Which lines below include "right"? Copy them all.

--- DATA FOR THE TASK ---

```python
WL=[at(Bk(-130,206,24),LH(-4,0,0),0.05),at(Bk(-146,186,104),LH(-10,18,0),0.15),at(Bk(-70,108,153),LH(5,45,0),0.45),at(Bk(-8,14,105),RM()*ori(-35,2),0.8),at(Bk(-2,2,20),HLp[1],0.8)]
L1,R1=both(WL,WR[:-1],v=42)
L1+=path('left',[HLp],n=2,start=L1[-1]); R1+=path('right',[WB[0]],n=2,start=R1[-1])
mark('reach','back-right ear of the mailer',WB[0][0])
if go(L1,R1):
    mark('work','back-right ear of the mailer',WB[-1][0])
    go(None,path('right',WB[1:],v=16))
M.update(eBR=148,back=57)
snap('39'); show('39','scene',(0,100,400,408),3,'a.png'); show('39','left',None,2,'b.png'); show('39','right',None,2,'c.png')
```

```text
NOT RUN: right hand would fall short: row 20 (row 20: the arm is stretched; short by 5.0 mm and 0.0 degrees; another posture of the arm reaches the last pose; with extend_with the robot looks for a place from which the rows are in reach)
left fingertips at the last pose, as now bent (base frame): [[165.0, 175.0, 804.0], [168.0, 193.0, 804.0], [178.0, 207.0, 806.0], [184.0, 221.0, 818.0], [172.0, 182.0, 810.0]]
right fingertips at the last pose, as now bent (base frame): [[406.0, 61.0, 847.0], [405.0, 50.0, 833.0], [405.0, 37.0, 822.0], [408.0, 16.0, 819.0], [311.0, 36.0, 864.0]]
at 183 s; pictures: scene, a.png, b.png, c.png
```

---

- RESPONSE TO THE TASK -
L1+=path('left',[HLp],n=2,start=L1[-1]); R1+=path('right',[WB[0]],n=2,start=R1[-1])
mark('reach','back-right ear of the mailer',WB[0][0])
    mark('work','back-right ear of the mailer',WB[-1][0])
    go(None,path('right',WB[1:],v=16))
snap('39'); show('39','scene',(0,100,400,408),3,'a.png'); show('39','left',None,2,'b.png'); show('39','right',None,2,'c.png')
NOT RUN: right hand would fall short: row 20 (row 20: the arm is stretched; short by 5.0 mm and 0.0 degrees; another posture of the arm reaches the last pose; with extend_with the robot looks for a place from which the rows are in reach)
right fingertips at the last pose, as now bent (base frame): [[406.0, 61.0, 847.0], [405.0, 50.0, 833.0], [405.0, 37.0, 822.0], [408.0, 16.0, 819.0], [311.0, 36.0, 864.0]]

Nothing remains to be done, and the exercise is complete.